Abstract Fens and wet meadows are important mountain wetland types, but influences on assemblage structure of associated invertebrates are poorly understood compared with other aspects of the ecology of these habitats. We sought to determine the relative contributions of terrestrial and aquatic invertebrates to diversity and abundance in these wetlands, the extent to which terrestrial and aquatic invertebrate assemblages differ with wetland type, and to what degree the aquatic assemblages vary as a function of slow sheet flow. We compared assemblages in fens and wet meadows, with and without flow, at 80 backcountry sites dispersed across the 6200 km2 landscape of Yosemite, Sequoia, and Kings Canyon National Parks in the Sierra Nevada mountains of California, U.S.A., using standard aquatic and terrestrial sweep netting. Cicadellid leafhoppers, aphids, and thomisid crab spiders were the most abundant terrestrial taxa.

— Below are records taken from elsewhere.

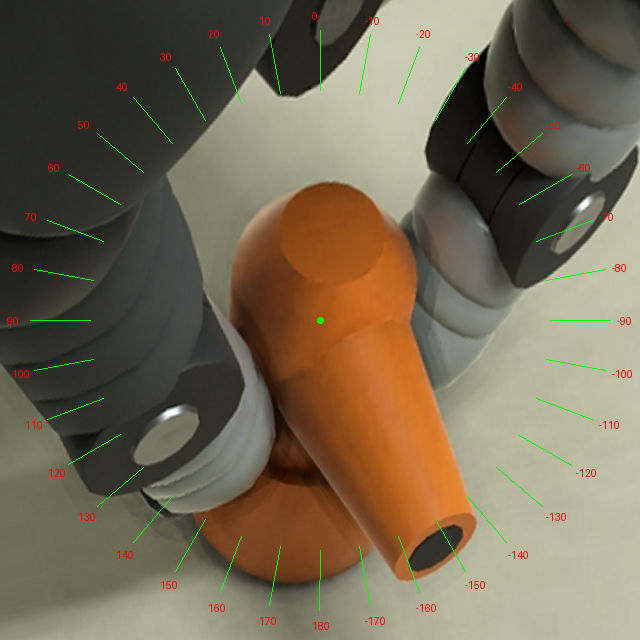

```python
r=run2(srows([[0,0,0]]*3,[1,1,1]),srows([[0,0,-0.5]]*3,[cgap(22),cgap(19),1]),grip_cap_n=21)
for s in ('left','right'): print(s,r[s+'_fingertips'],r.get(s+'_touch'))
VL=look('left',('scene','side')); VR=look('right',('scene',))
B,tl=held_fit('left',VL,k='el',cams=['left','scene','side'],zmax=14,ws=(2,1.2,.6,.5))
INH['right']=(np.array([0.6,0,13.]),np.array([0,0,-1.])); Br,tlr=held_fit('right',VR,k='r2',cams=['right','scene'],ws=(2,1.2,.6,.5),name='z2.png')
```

Cicadellids, Lepidoptera, anthomyiid, muscid, chloropid, and ephydrid flies, and thomisids were more abundant in fens than in wet meadows. Only mirid leaf bugs were significantly more abundant in wet meadows than fens. Sphaeriid clams and chironomid midges dominated aquatic assemblages both with and without flow. Chloroperlid stoneflies, mites, clams, and flatworms were all more abundant in flow, and Hemiptera and mosquitos were significantly more abundant in quiescent water. Mosquitos were more abundant in wet meadows, but there were few other population differences as a function of wetland type. Terrestrial diversity was 1.1 to 2.0 times that of aquatic diversity, depending on metric and habitat. Fens had greater terrestrial abundance, richness, evenness, and diversity than wet meadows; there were fewer differences as a function of wetland type for aquatic fauna. Presence or absence of slow sheet flow had more effect on these aquatic assemblages than did wetland type. Cluster analyses, ordination, and multi-response permutation procedures were generally consistent with the univariate results. Vegetation-based wetland classifications should be extrapolated to faunal assemblages with caution, particularly for aquatic invertebrates.